Все ясно: пока мы сидели в баре на первом этаже, кто-то пробрался в номер и отрезал голову бедному Властосу. Сомнений в том, кто это сделал, на сей раз не было — люди Тини-ит. Выходило, что я стал невольным виновником гибели нашего спасителя. Ведь это я привел его в беспомощное состояние, он уснул, а я ушел, бросив его.
Не усыпи я Властоса, он бы, наверное, сумел постоять за себя! Боже, как стыдно!
Виновен я или нет? Что за дурацкий вопрос! Конечно, это я виноват!
Стоит ли любая полученная информация загубленной человеческой жизни? Нет! Тысячу раз нет!
А может быть, и стоит…
Но теперь отсюда нужно убираться. И как можно скорее. Уносить ноги, потому что угроза нашим жизням стала совершенно реальной, осязаемой.
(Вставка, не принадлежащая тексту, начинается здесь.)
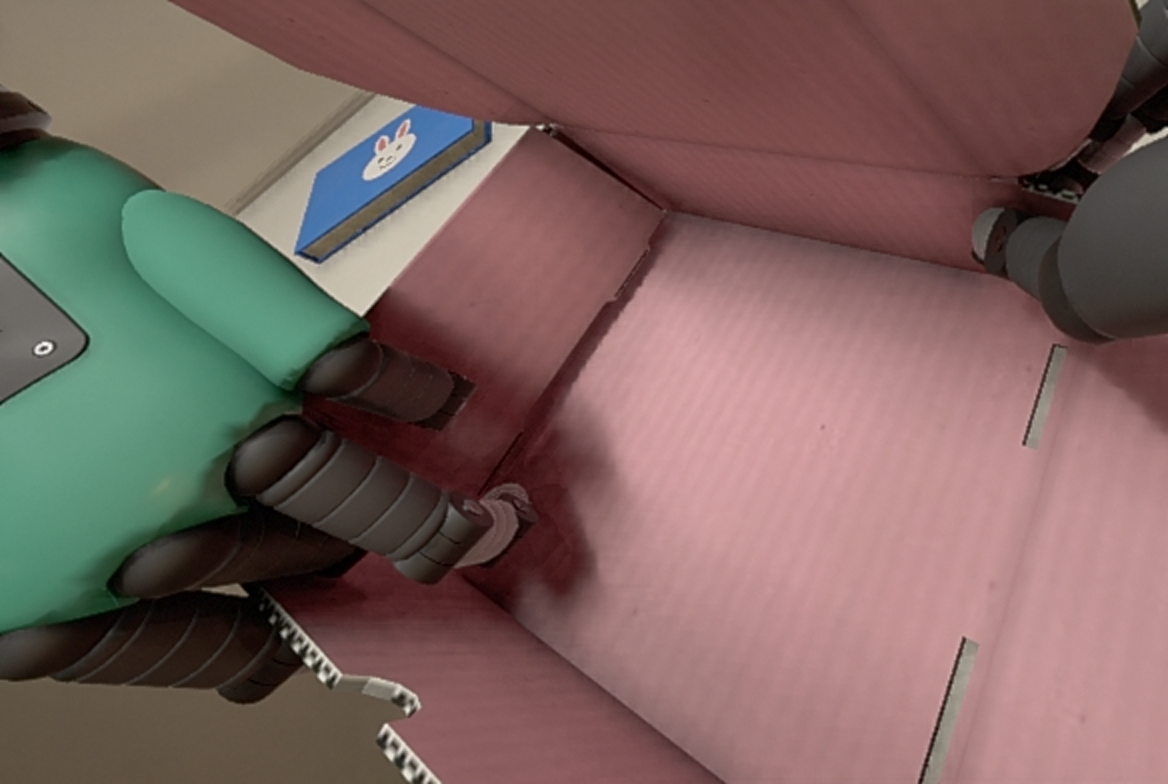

Осматривать труп не было никакой необходимости. Зачем? Все и так предельно ясно. А каждая минута была на счету.
Зою пришлось довольно долго приводить в чувство. Смочив носовой платок холодной водой из-под крана, я приложил его поочередно к вискам, после чего несколько минут девушка приходила в себя. Усевшись на корточки, я загородил от нее кровать с телом Властоса.
— Нужно убегать, — шептал я, как завороженный вглядываясь в лицо Зои. — Понимаешь? Нужно скорее уходить отсюда.
Зоя открыла глаза и тотчас расплакалась. Она дрожала всем телом, но когда я взял ее за руки, чтобы унять дрожь, то понял, что это бесполезно — меня и самого трясло, как в лихорадке.
Пока я пытался набрать на мобильнике номер Ашота Овакимяна, трубка дважды вываливалась из моих рук.
— Нам нужна помощь, — прошипел я, услышав заспанный голос. — У меня крупные неприятности.
— Что вам требуется? — после долгой паузы спросил Ашот: — Какого рода неприятности?
— Нам с девушкой нужно немедленно улететь отсюда, — сказал я. — И еще… Нужно привести в порядок мой номер в отеле. Вы понимаете? Здесь произошла трагедия, это недоразумение, я ни при чем…
Следующая пауза была еще длиннее предыдущей. Ашот сосредоточенно сопел в трубку, принимая какое-то решение. Он прекрасно понял меня, не сомневаюсь.
— Вазгену это будет стоить недешево, — наконец сказал он. — Надеюсь, вы понимаете, во что вляпались и как трудно теперь вам помочь?
Потом спросил:
— Там много работы?
— Много, — честно сознался я и добавил на всякий случай: — Мы с Вазгеном в долгу не останемся.
— Сейчас я пришлю машину, — произнес Ашот слова, которых я ждал с замиранием сердца. — Немедленно уходите оттуда. Машина заберет вас напротив отеля через двадцать минут. Ключ от номера отдадите водителю.